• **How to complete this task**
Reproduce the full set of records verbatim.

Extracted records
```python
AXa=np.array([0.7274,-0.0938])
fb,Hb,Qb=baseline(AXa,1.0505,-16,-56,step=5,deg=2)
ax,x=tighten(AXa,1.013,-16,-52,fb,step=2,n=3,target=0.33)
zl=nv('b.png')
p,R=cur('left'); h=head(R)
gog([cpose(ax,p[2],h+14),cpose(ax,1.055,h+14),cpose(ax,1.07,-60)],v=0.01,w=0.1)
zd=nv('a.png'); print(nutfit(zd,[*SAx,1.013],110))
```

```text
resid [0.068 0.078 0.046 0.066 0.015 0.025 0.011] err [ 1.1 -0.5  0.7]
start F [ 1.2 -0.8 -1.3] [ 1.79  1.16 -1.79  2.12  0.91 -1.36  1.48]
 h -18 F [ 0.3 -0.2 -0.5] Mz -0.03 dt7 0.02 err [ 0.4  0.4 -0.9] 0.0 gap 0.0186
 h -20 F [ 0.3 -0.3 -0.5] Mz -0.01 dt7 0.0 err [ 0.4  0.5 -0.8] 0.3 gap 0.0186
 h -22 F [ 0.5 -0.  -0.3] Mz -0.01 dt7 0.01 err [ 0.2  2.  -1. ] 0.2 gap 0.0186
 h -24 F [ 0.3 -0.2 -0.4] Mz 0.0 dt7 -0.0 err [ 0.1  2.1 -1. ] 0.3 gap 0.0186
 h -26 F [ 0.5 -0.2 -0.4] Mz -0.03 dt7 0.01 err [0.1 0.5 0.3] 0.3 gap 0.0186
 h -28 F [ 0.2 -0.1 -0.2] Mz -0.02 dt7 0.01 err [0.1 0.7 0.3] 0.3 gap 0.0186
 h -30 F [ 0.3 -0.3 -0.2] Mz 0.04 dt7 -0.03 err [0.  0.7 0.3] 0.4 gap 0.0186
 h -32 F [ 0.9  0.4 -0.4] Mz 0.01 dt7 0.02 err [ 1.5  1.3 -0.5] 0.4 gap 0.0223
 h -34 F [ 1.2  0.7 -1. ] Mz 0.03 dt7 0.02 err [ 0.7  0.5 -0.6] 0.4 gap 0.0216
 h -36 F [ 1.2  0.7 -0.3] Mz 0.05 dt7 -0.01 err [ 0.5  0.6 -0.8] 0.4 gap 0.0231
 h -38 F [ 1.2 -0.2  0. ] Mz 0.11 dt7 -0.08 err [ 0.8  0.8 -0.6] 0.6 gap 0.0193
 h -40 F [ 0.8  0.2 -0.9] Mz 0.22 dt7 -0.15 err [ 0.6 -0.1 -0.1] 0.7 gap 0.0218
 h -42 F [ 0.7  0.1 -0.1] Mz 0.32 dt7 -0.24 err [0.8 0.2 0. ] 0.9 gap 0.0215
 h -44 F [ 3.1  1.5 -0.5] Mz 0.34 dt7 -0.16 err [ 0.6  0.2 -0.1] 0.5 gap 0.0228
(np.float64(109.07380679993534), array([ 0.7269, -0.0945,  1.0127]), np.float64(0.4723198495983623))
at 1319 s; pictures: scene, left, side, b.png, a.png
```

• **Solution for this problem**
```python
AXa=np.array([0.7274,-0.0938])
fb,Hb,Qb=baseline(AXa,1.0505,-16,-56,step=5,deg=2)
ax,x=tighten(AXa,1.013,-16,-52,fb,step=2,n=3,target=0.33)
zl=nv('b.png')
p,R=cur('left'); h=head(R)
gog([cpose(ax,p[2],h+14),cpose(ax,1.055,h+14),cpose(ax,1.07,-60)],v=0.01,w=0.1)
zd=nv('a.png'); print(nutfit(zd,[*SAx,1.013],110))
```

```text
resid [0.068 0.078 0.046 0.066 0.015 0.025 0.011] err [ 1.1 -0.5  0.7]
start F [ 1.2 -0.8 -1.3] [ 1.79  1.16 -1.79  2.12  0.91 -1.36  1.48]
 h -18 F [ 0.3 -0.2 -0.5] Mz -0.03 dt7 0.02 err [ 0.4  0.4 -0.9] 0.0 gap 0.0186
 h -20 F [ 0.3 -0.3 -0.5] Mz -0.01 dt7 0.0 err [ 0.4  0.5 -0.8] 0.3 gap 0.0186
 h -22 F [ 0.5 -0.  -0.3] Mz -0.01 dt7 0.01 err [ 0.2  2.  -1. ] 0.2 gap 0.0186
 h -24 F [ 0.3 -0.2 -0.4] Mz 0.0 dt7 -0.0 err [ 0.1  2.1 -1. ] 0.3 gap 0.0186
 h -26 F [ 0.5 -0.2 -0.4] Mz -0.03 dt7 0.01 err [0.1 0.5 0.3] 0.3 gap 0.0186
 h -28 F [ 0.2 -0.1 -0.2] Mz -0.02 dt7 0.01 err [0.1 0.7 0.3] 0.3 gap 0.0186
 h -30 F [ 0.3 -0.3 -0.2] Mz 0.04 dt7 -0.03 err [0.  0.7 0.3] 0.4 gap 0.0186
 h -32 F [ 0.9  0.4 -0.4] Mz 0.01 dt7 0.02 err [ 1.5  1.3 -0.5] 0.4 gap 0.0223
 h -34 F [ 1.2  0.7 -1. ] Mz 0.03 dt7 0.02 err [ 0.7  0.5 -0.6] 0.4 gap 0.0216
 h -36 F [ 1.2  0.7 -0.3] Mz 0.05 dt7 -0.01 err [ 0.5  0.6 -0.8] 0.4 gap 0.0231
 h -38 F [ 1.2 -0.2  0. ] Mz 0.11 dt7 -0.08 err [ 0.8  0.8 -0.6] 0.6 gap 0.0193
 h -40 F [ 0.8  0.2 -0.9] Mz 0.22 dt7 -0.15 err [ 0.6 -0.1 -0.1] 0.7 gap 0.0218
 h -42 F [ 0.7  0.1 -0.1] Mz 0.32 dt7 -0.24 err [0.8 0.2 0. ] 0.9 gap 0.0215
 h -44 F [ 3.1  1.5 -0.5] Mz 0.34 dt7 -0.16 err [ 0.6  0.2 -0.1] 0.5 gap 0.0228
(np.float64(109.07380679993534), array([ 0.7269, -0.0945,  1.0127]), np.float64(0.4723198495983623))
at 1319 s; pictures: scene, left, side, b.png, a.png
```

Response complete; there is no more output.